Я стоял близ него, и некоторые искры из падающих на него, отскакивая, попадали на меня и производили во мне некоторую легкость, раскованность, свободу, бодрость, охоту, веселость, ясность, тепло и неизъяснимое удовольствие духа. Я проснулся, исполненный сладчайшего чувствования…»
Рано утром Ковалинский пересказал этот сон, это странное видение, почтенному и добродетельному старцу, троицкому священнику Борису, у которого снимал квартиру. Старик, подумав, ответил ему с умилением:
– Ах, молодой человек! Слушайтесь вы этого мужа: он послан вам от Бога быть ангелом-руководителем и наставником…
«С того часа молодой человек предался всей душой дружбе Григория, и с этого времени я в продолжении данного писания буду называть его другом по превосходству…»
Этот сон будет иметь для Михаила Ковалинского свое продолжение – летом 1794 года, за два месяца до смерти Сковороды. Григорий Саввич гостил у Ковалинского в деревне и «пересказал полностью всю свою жизнь». В рассказе он упомянул тот самый, пришедший в детстве и напевный в уединении по всей жизни стих Дамаскина: «Образу золотому, на поле Деире служимому, три твои отроцы не берегоша безбожного веления…» Прежде Сковорода ни разу об этом любимом стихе своему другу не рассказывал.

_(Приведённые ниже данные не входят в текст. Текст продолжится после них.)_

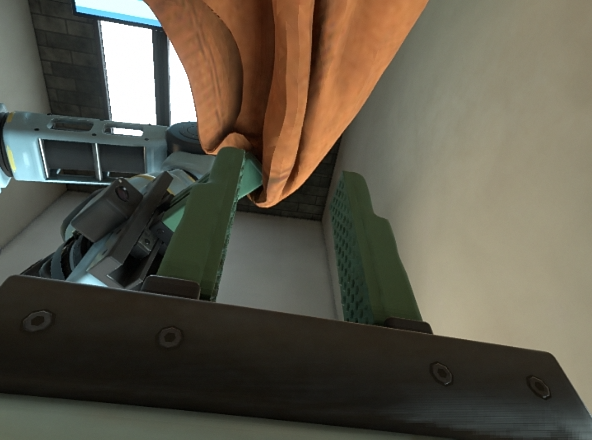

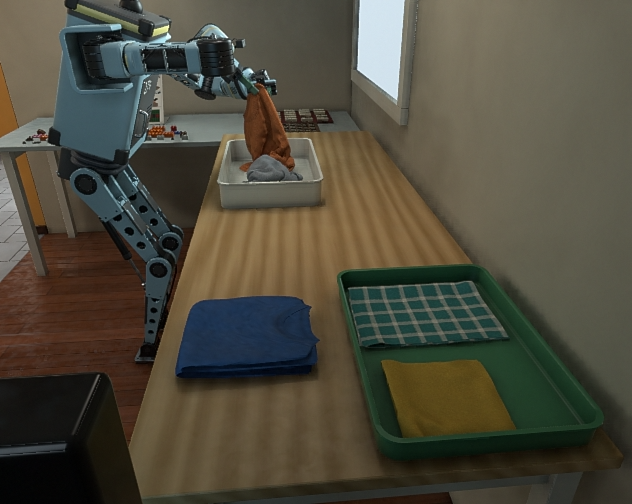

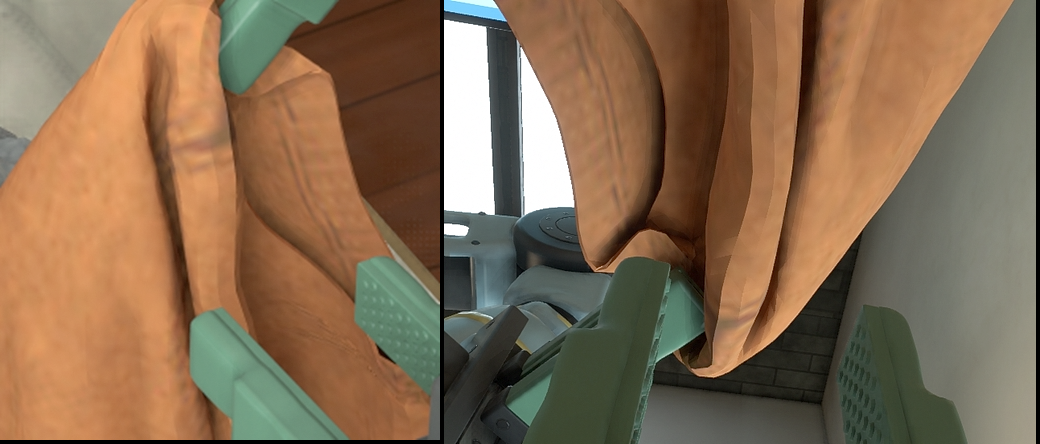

«Друг, услышав это тогда и приведя себе на память виденное им во сне тридцать один год назад, в молчании удивлялся чудесной гармонии, которая в различные лета, в различных местах то одному в уста, то после другому в воображении предстала, – писал Ковалинский и следом этот стих истолковывал. – Золотой образ, на золотом поле Деире служащий, есть мир этот, поле Деирово – время, печь огненная – плоть наша, распаляемая желаниями, похотями, суетными страстями… Трое отроков, не послужившие твари и не согласившиеся поклониться золотому идолу, есть три главные способности человека: ум, воля и действие, не покоряющиеся духу мира сего, во зле лежащего…»
Письма Григоря Сковороды Михайло Ковалинскому
Сорокалетний Сковорода застал Ковалинского в цветущую пору мысленных шатаний, разброда, поиска, противоречий. Эта «возбужденная борьба мыслей» не давала ему покоя, а «предрассудки, возбуждаемые различием мыслей, не позволяли искоренить сомнения» относительно своего духовного наставника.

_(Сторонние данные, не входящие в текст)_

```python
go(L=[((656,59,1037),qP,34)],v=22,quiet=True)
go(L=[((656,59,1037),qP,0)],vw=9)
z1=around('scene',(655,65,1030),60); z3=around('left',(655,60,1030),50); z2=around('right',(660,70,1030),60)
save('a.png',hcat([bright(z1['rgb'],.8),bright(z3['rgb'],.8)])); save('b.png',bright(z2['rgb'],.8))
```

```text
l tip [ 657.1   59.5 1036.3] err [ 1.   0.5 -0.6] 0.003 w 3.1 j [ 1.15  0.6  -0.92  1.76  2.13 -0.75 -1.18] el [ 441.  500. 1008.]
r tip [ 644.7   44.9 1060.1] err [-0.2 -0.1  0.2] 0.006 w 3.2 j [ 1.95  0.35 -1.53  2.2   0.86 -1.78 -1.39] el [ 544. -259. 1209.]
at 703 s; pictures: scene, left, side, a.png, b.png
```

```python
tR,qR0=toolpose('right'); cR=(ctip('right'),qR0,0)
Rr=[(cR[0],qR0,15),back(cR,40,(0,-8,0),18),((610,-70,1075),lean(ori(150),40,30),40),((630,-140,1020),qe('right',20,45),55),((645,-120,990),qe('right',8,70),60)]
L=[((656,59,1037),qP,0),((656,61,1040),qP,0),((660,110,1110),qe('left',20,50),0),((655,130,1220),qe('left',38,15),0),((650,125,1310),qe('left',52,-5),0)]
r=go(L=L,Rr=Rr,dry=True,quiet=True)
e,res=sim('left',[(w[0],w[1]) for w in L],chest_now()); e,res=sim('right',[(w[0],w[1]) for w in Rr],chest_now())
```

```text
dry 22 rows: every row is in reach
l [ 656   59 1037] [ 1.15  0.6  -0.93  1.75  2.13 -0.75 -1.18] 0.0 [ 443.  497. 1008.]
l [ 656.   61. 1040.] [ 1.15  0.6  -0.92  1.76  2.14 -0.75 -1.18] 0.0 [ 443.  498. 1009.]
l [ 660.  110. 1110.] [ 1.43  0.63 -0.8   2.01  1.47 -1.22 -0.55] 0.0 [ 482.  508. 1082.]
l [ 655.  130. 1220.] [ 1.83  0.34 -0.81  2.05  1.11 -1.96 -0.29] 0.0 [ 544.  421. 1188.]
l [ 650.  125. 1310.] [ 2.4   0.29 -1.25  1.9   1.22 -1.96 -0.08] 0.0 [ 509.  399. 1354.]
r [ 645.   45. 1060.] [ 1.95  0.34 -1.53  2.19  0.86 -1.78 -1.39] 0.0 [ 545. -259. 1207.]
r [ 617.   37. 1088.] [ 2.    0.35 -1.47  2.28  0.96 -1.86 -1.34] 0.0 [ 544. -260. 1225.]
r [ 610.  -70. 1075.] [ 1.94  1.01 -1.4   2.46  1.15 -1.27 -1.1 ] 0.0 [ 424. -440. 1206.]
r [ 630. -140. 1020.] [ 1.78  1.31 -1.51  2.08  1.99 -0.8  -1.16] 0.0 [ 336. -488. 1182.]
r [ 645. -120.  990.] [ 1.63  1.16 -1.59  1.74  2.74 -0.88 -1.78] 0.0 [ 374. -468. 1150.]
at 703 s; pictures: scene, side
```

Ковалинский вспоминал и то, что «прочие учителя внушали ему отвращение к Сковороде, запрещали ему водить знакомство с ним, слушать его разговоры и даже видеться с ним». Однажды и сам Сковорода в одном из писем к Ковалинскому заметит, что это общение возложило на юношу «груз невыносимой зависти»: «Я вижу твою большую любовь ко мне, когда ты предпочитаешь лучше терпеть зависть и ненависть черни, чем прервать наши отношения и беседы». И следом философ говорит, что придется удержаться от писания писем, уступив толпе, чтобы как-нибудь не навредить своему юному другу.

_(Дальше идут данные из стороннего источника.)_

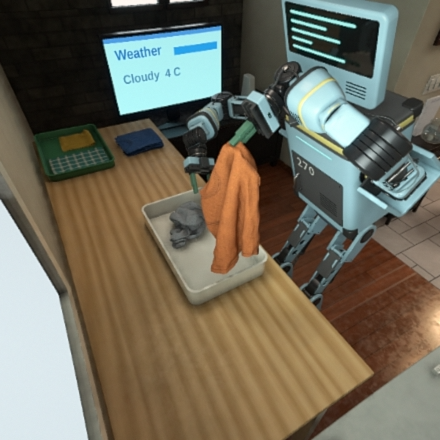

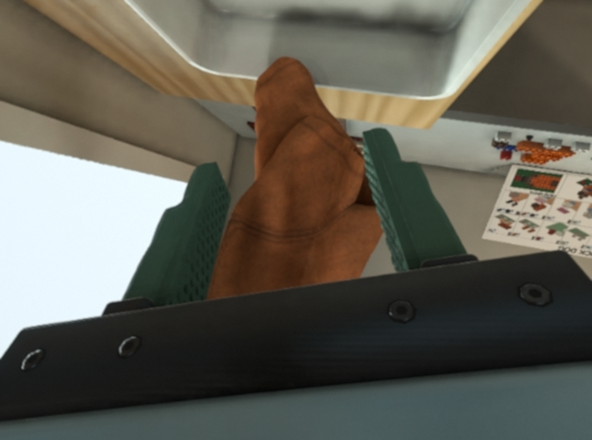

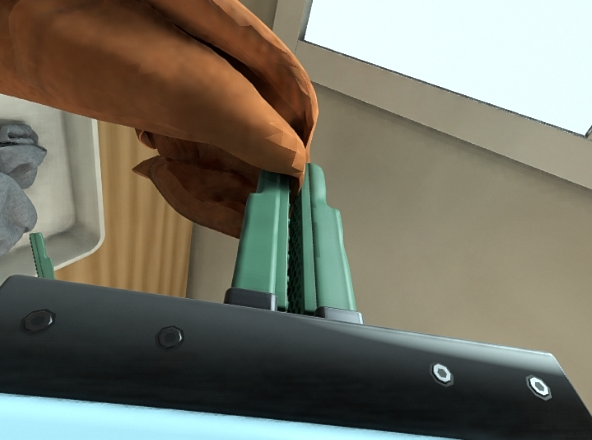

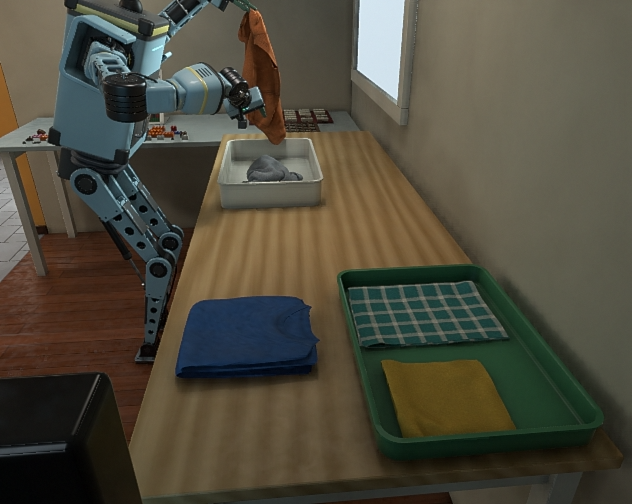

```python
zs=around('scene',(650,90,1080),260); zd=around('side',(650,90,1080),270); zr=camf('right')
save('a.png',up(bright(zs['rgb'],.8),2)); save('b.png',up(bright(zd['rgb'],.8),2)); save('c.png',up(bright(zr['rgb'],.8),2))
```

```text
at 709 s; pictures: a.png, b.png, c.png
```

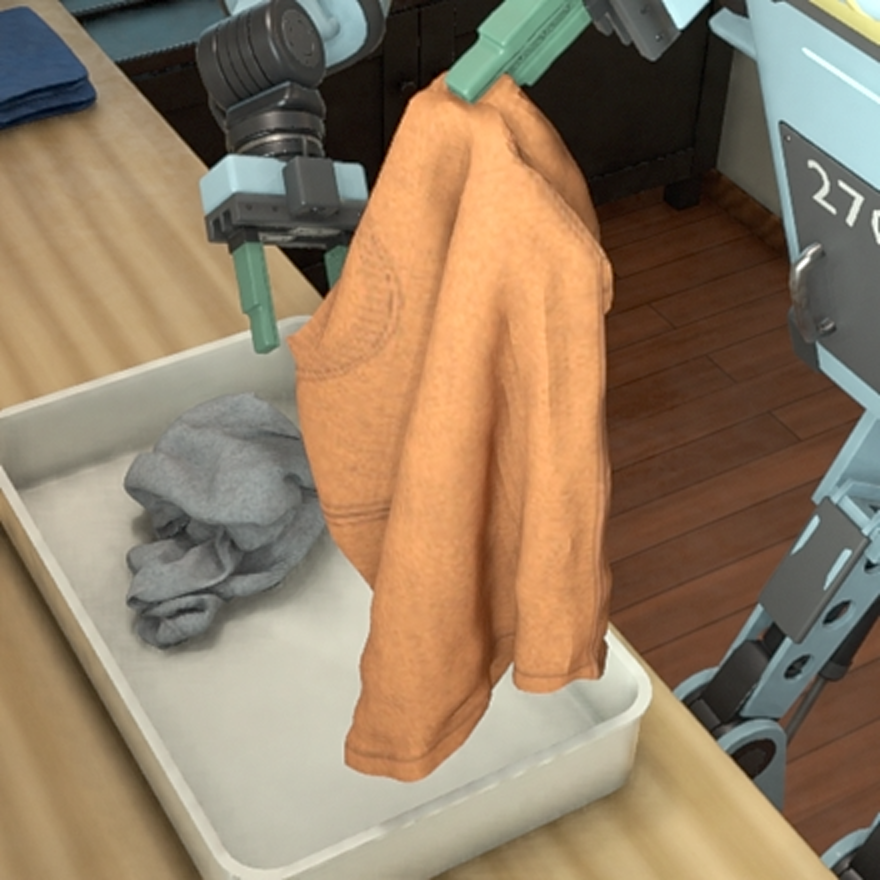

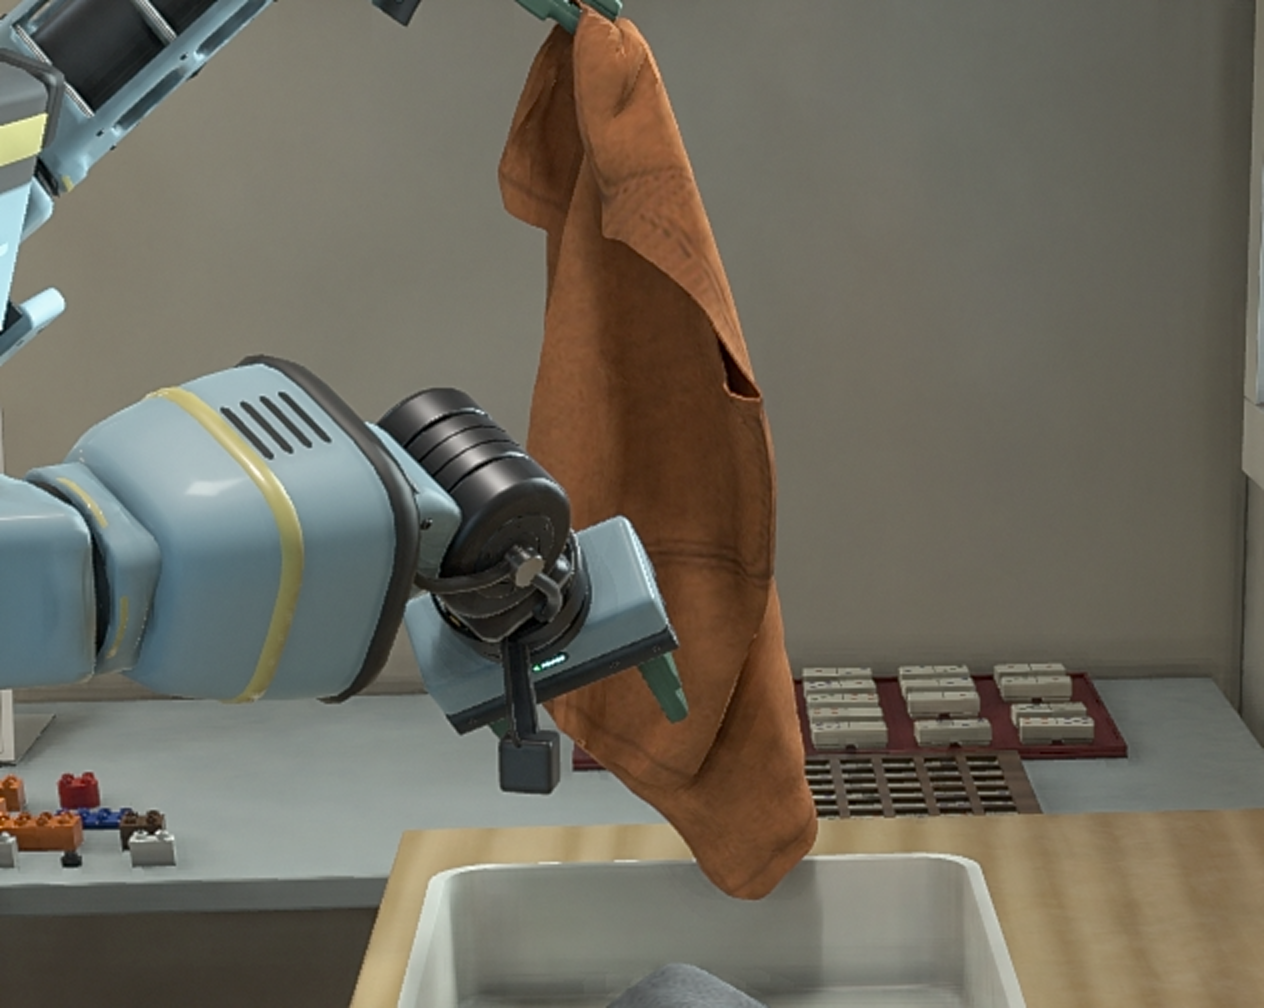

Но «пошлость черни», пораженной завистью и ненавистью, – лишь внешний фон отношений. Сила личности Сковороды и пленяла, и пугала одновременно. Поэтому и пишет Ковалинский, что «любил сердце его, но пугался разума его; почитал жизнь его, но не мог понять умом рассуждений его; уважал добродетели его, но избегал мнений его; видел чистоту нравов, но не понимал истину разума его; желал бы быть другом, но не учеником его…»
Быть учеником Сковороды – то же, что и быть учеником Сократа: либо повторить путь Сократа, либо не быть его учеником. Слушать Сковороду – еще не значит слышать Сковороду. Понять его – значит, самому стоять на земле под золотыми искрами небесного алфавита. Требовать такой решительности повернуть свою судьбу вспять от молодого человека, в голове которого еще полный кавардак, невозможно и не нужно. Как не нужно требовать того же от многих, счастливых и радостных мирским счастьем своим.